Entendemos que vão perdurar aquelas mudanças que já estavam em andamento. É bastante lógico pensar que as restrições pontuais vão esmorecer com o tempo, porém movimentos que foram acelerados não vão voltar aos patamares anteriores. Elencamos abaixo algumas tendências que devem permanecer em maior ou menor grau, passado o período que vivemos.
Design biofílico: contato com a natureza
O Design Biofílico ficou mais conhecido no nosso meio quando, em 2005, o conceito da biofilia foi trazido ao design e à arquitetura pelo ecologista americano Stephen Kellert como “a necessidade de manter, melhorar e restaurar a experiência benéfica da natureza no ambiente construído”. Estratégia utilizada para criar e transformar espaços por meio da proximidade com a natureza e de elementos naturais, o Design Biofílico tem como principal objetivo melhorar a saúde e o bem-estar dos usuários.

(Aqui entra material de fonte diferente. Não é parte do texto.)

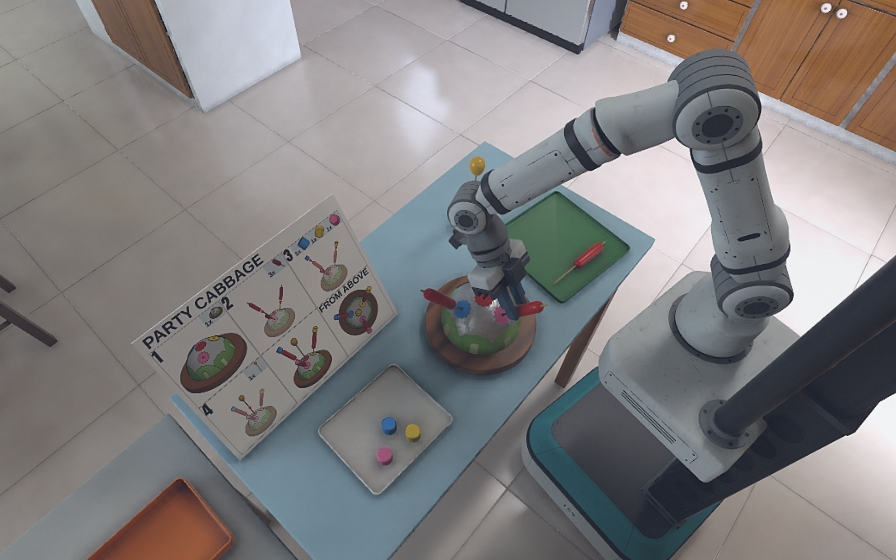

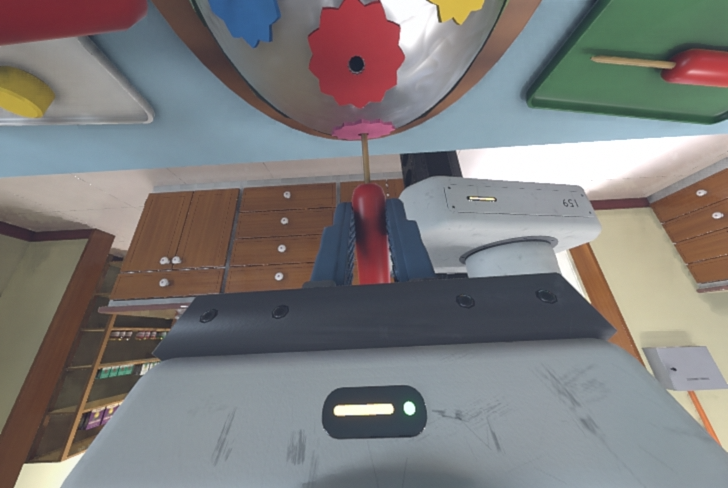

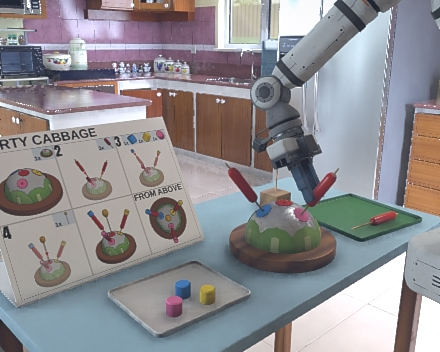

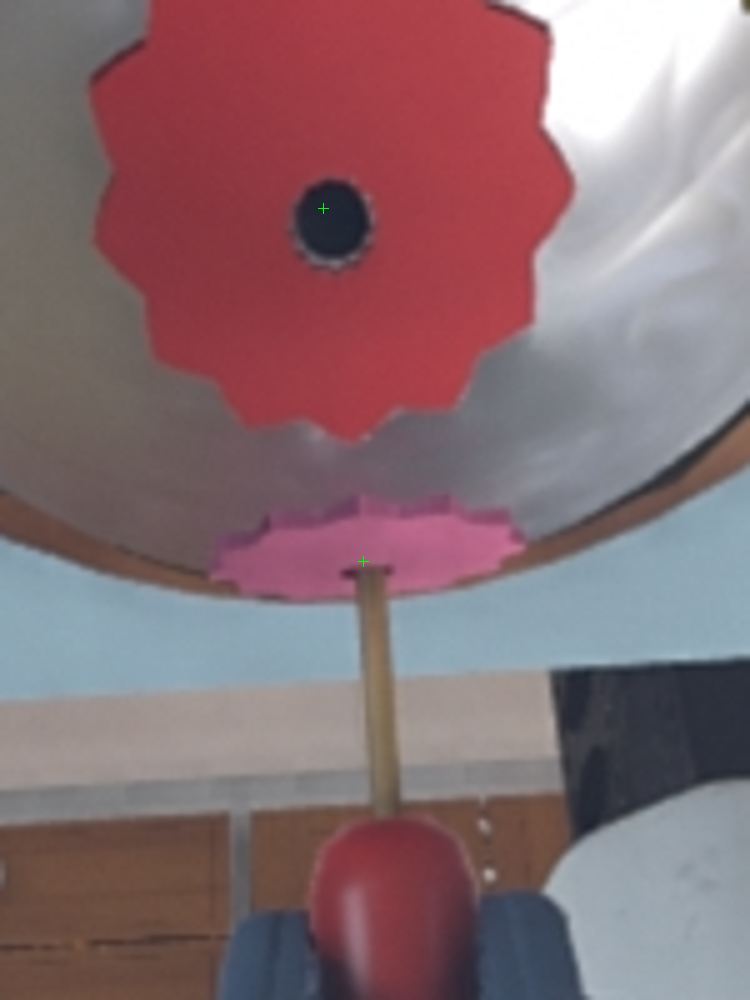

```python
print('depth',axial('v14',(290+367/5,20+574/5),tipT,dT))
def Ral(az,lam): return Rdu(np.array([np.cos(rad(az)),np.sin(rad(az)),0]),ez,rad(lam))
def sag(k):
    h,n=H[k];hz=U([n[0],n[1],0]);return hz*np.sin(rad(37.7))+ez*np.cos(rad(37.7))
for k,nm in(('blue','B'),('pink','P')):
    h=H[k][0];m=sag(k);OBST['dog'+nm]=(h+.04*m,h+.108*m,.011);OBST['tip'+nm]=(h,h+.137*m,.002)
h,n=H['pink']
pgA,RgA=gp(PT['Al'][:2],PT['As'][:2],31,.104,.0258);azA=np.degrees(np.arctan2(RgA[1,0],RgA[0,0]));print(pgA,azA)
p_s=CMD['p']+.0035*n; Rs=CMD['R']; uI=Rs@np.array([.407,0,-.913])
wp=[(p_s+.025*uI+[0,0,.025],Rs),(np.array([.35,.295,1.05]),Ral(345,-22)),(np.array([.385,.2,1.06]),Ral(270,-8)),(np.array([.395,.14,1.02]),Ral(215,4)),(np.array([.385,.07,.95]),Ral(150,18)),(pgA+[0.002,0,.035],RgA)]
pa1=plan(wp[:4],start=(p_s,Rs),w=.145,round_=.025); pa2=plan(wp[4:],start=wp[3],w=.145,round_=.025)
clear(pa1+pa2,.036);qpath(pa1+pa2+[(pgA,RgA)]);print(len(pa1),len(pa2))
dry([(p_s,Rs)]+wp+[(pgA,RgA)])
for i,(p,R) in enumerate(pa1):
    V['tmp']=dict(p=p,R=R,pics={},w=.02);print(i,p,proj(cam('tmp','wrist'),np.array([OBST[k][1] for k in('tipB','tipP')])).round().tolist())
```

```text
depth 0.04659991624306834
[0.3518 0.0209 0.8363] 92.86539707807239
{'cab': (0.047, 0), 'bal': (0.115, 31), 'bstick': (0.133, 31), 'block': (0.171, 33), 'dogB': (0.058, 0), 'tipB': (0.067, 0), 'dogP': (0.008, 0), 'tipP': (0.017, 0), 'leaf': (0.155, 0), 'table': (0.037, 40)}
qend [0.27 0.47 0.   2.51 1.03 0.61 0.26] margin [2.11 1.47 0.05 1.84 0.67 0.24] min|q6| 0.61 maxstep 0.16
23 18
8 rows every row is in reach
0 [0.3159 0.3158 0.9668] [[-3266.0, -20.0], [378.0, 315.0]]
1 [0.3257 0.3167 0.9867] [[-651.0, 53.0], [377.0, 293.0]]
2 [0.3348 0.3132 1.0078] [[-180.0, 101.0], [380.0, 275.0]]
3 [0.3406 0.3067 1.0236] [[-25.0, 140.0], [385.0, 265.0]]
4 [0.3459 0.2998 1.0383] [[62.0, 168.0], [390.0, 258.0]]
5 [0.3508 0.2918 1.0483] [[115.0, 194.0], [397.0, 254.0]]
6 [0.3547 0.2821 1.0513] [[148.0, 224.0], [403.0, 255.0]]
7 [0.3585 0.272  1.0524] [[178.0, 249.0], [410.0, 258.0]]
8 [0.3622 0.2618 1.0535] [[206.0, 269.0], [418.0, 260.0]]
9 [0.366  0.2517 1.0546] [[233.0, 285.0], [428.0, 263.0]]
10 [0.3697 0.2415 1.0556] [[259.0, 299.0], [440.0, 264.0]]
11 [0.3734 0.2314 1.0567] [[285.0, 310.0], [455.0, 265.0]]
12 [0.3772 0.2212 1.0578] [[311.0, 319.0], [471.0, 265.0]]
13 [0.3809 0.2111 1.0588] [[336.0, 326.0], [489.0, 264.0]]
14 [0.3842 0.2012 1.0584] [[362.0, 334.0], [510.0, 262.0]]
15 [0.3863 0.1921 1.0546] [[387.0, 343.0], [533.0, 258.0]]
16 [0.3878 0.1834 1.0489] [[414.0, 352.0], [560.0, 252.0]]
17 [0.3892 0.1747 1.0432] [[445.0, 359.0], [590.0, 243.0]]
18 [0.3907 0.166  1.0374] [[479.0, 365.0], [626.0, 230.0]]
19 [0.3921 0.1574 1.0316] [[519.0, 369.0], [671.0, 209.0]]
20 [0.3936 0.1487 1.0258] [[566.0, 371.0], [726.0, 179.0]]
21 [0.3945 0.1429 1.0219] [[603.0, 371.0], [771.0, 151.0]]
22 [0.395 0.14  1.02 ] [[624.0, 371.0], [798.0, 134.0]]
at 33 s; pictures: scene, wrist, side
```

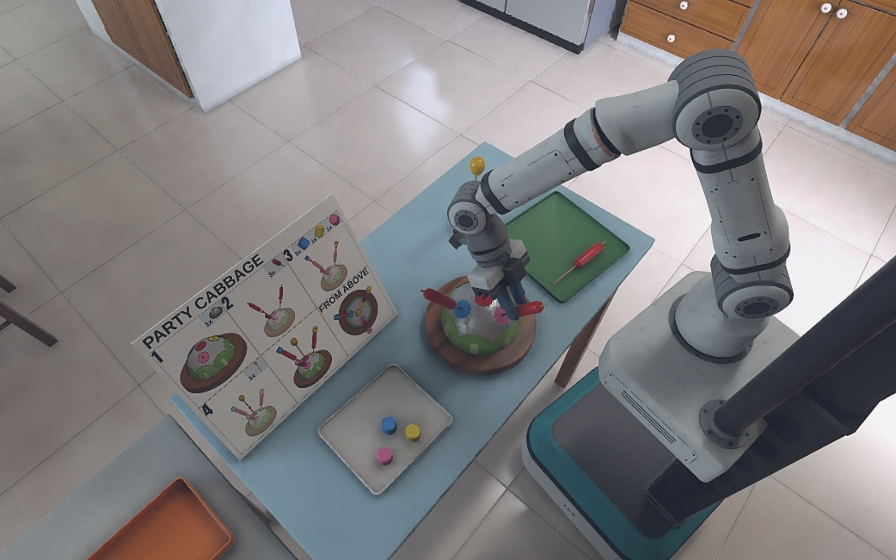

É uma forma nova de enxergar uma busca que, via de regra, os arquitetos já perseguem há algum tempo. É quase intuitivo que os estímulos sensoriais causados por uma paisagem natural - como a luz, o vento, a vegetação - nos agradem mais do que os estímulos de uma vista urbana cinza e árida. Na pandemia, os moradores passaram a valorizar mais áreas verdes e mais fruição da casa, do apartamento, ou mesmo das áreas comuns dos edifícios. O fato é que, além da presença de vegetação nos espaços construídos, precisamos pensar em revestimentos, texturas e tecnologias que ampliem e melhorem o conforto ambiental, visual e sensorial dos moradores.
Home Office
A expectativa é que aquelas pessoas e empresas que estão tendo maior sucesso na execução do seu trabalho de forma remota devam incorporar modificações permanentes em sua rotina em um mundo pós pandemia. Em pesquisa da Cushman & Wakefield, cerca de 75% dos executivos de multinacionais no Brasil responderam que suas empresas irão manter alguma forma de trabalho remoto após o surto da Covid-19. O espaço de trabalho, que já vinha passando por transformações, começa a ser repensado de forma mais abrangente. Se estamos conseguindo desempenhar bem o trabalho em casa, porque precisaremos de nossos espaços profissionais? Acreditamos que nossos escritórios ficarão mais voltados aos encontros e à convivência, com menos e mais flexíveis estações de trabalho, e configurações de espaços que facilitem interações entre colegas, parceiros e clientes.
Sustentabilidade: vida mais simples e econômica
A pandemia trouxe um reflexo imediato na diminuição da renda, e acreditamos na tendência de as pessoas seguirem sendo mais conservadoras nos gastos do dia-a-dia, visto que ficou mais clara a necessidade de uma reserva financeira significativa para situações especiais como a que estamos vivendo. Nesse contexto, é propício pensar em quais tecnologias e estratégias construtivas podem ser adotadas visando um consumo menor de recursos, contribuindo para edifícios mais sustentáveis nas esferas econômica e ambiental.
Pontos de venda
O varejo também teve seu processo de migração para o digital acelerado de forma brusca. Com o isolamento social e a necessidade de manter estabelecimentos comerciais fechados, o e-commerce e o delivery ganharam mais força do que nunca. Não vislumbramos um retrocesso significativo deste movimento após a passagem da pandemia, pois há claras vantagens no comércio virtual. Um movimento que já estava acontecendo e certamente será acelerado é o de as lojas passarem por uma transformação conceitual, se tornando lugares voltados a experiências que não são possíveis no mundo digital. Nossas moradias também terão que se atualizar a esta nova forma de consumir, agregando estruturas para o recebimento de nossas compras, guarda-entregas ou mesmo elevadores específicos.
Prever o futuro da arquitetura é difícil, e tentarmos entender como ela de fato funcionará após o término da pandemia é ainda mais complicado. Entendemos que nós, arquitetos, devemos estar à frente das mudanças e ser propositivos. Para isso, temos que estar atentos e sensíveis ao que acontece no mundo real, no dia-a-dia das pessoas, e propor espaços focados nos usuários.